These are the key concepts you need to understand to accurately answer the question.

Non-Parametric Statistics
When dealing with data that doesn't necessarily follow the normal distribution, like our airline delay times, traditional statistical tests might not be suitable. Here, we turn to non-parametric statistics. These are methods that do not rely on data belonging to any particular distribution.

One major advantage of non-parametric tests is that they are more flexible and can be used when we have small sample sizes or categorical data. They are particularly useful in situations where the data may have skewness or outliers, making them robust alternatives to their parametric counterparts.

The Wilcoxon rank-sum test, which was used in the exercise, is a popular non-parametric test. It compares the medians of two independent samples to check if they come from the same distribution. This test is not affected much by non-normal data distributions, making it perfect for analyzing our flight delay scenarios.
Hypothesis Testing
Hypothesis testing is a fundamental concept in statistics, used to decide whether there is enough evidence in a dataset to support or reject a specific theory. In the flight delay problem, the hypothesis testing framework helps evaluate whether one airline has better on-time performance than the other.

In conducting hypothesis tests, we typically define two hypotheses:
  • Null Hypothesis (\( H_0 \)): Assumes no effect or no difference is present. For this exercise, it assumes that there is no difference in delay times between Delta and Alaska airlines.
  • Alternative Hypothesis (\( H_a \)): Suggests there is an effect or a difference. This would imply that one airline consistently has better on-time performance than the other.

Once we define these hypotheses, we use statistical tests to determine which is more likely given our data. The result of the Wilcoxon rank-sum test was that there was insufficient evidence to reject the null hypothesis, meaning there was no statistically significant difference at the \( \alpha = 0.01 \) level between the airlines' performances.
Statistical Analysis of Flight Data
Statistical analysis allows us to draw conclusions about data like flight delays, which can have variability and uncertainty. In the given exercise, the flight delay data was analyzed using the non-parametric Wilcoxon rank-sum test, which helped to understand the performances of Delta and Alaska airlines.

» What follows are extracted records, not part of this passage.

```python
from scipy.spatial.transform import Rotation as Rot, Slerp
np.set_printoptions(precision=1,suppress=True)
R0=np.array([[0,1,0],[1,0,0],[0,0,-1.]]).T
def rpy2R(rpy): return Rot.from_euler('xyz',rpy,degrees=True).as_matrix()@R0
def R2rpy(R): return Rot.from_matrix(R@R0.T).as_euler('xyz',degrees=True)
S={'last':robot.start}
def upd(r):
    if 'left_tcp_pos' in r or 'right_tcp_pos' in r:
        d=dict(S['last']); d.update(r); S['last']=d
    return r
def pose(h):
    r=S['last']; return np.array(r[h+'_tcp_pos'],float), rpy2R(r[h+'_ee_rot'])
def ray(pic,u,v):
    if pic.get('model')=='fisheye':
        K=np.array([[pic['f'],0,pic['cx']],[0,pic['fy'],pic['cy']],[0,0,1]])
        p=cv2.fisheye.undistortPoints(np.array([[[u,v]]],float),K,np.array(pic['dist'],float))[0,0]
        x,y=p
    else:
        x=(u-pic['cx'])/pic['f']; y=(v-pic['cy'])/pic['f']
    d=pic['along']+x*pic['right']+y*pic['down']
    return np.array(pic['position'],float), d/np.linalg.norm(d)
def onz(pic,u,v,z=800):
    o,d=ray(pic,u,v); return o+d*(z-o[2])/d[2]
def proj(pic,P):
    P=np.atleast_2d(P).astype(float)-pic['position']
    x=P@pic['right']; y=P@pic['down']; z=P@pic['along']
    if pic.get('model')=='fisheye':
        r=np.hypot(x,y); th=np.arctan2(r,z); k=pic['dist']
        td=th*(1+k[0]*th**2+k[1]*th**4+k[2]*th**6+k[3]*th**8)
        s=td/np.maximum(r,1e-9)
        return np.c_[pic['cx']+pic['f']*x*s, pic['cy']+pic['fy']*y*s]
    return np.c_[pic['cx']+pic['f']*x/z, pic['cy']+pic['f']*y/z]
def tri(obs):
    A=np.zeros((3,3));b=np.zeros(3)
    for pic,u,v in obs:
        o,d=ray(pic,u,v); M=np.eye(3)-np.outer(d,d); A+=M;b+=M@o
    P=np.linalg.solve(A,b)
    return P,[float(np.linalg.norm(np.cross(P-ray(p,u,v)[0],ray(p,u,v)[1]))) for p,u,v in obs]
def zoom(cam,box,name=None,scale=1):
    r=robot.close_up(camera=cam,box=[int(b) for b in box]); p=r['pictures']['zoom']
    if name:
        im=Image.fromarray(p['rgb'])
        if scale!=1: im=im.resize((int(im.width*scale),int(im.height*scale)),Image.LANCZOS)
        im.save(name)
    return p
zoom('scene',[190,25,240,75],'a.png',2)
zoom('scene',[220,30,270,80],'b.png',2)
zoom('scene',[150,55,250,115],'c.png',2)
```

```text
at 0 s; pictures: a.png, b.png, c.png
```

Flight delay times could be influenced by various unpredictable factors such as weather, airport congestion, or mechanical issues. By analyzing this data, we aim to identify patterns or differences in the performance of airlines.

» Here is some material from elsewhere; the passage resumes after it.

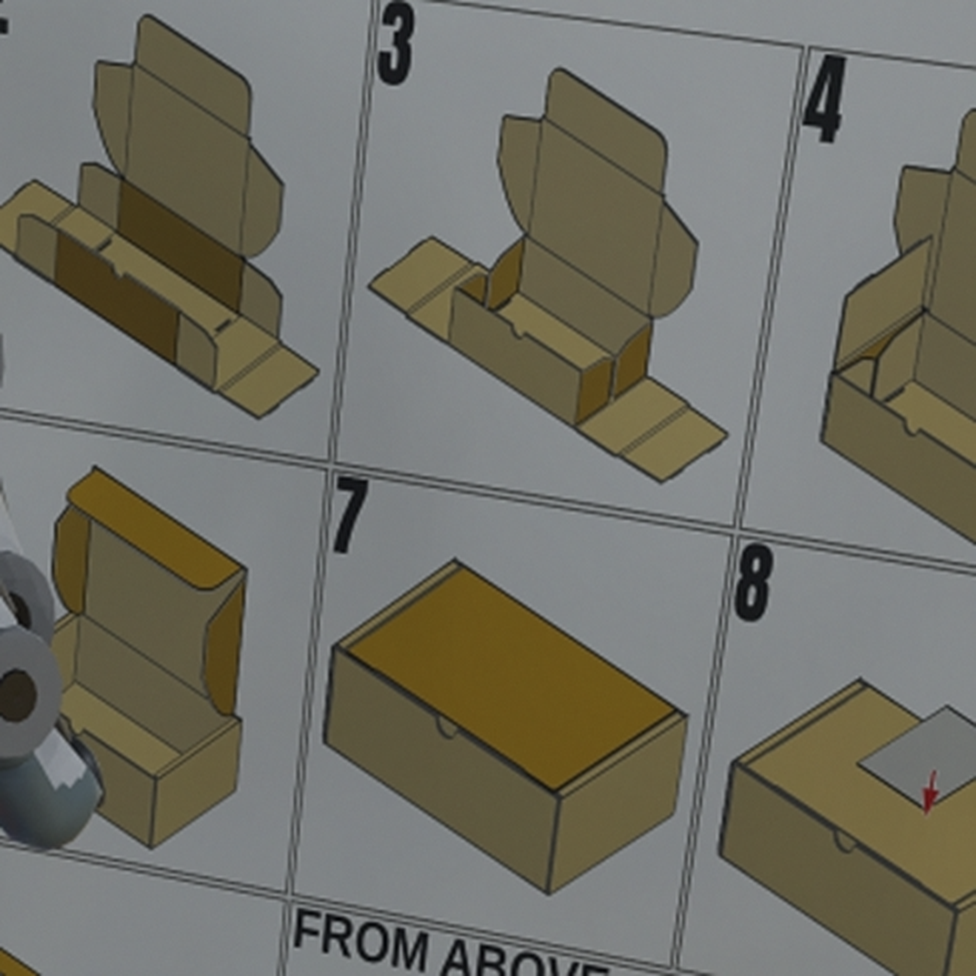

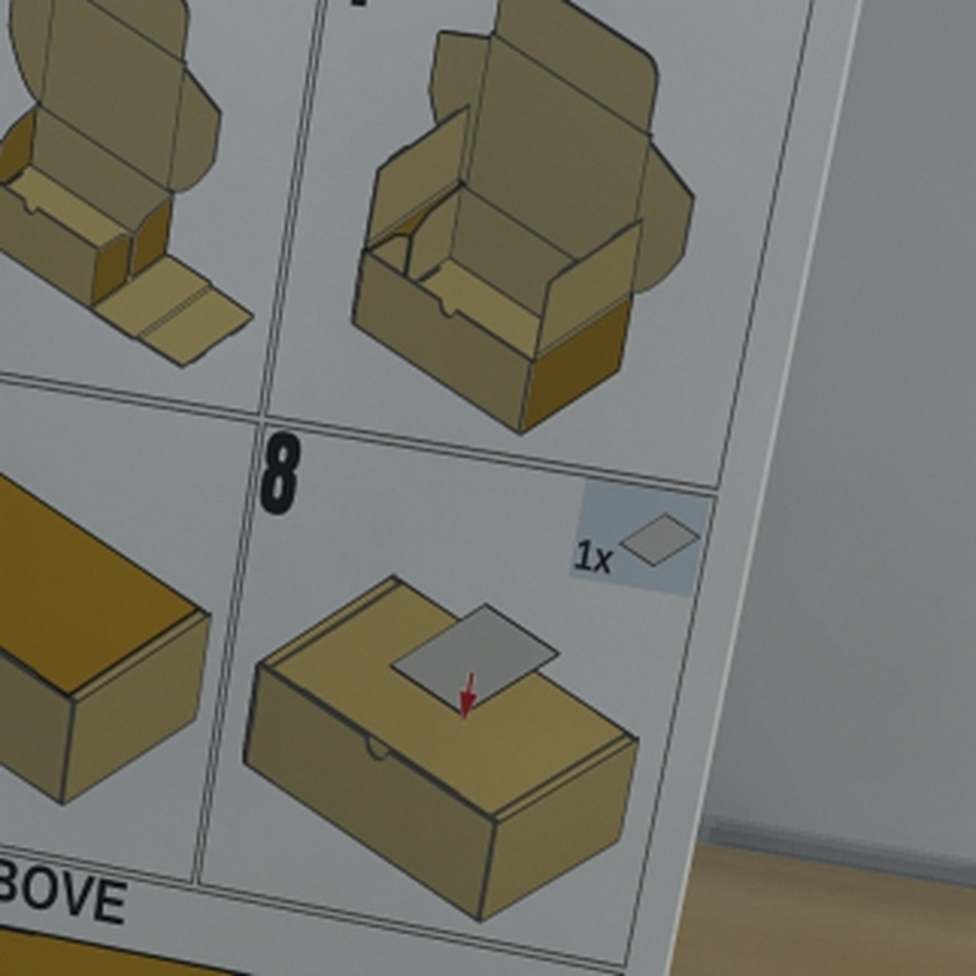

Steps in analyzing flight data typically include:
  • Collecting data: Gathering flight delay times.
  • Ranking data: Organizing and assigning ranks to each observation.
  • Test calculation: Using statistical tests, like the Wilcoxon rank-sum, to evaluate hypotheses.
  • Interpretation: Analyzing results to make data-driven decisions, such as selecting a more punctual airline.
Analyzing flight delay data not only helps consumers make informed choices regarding airlines but also assists airlines in identifying areas for operational improvement.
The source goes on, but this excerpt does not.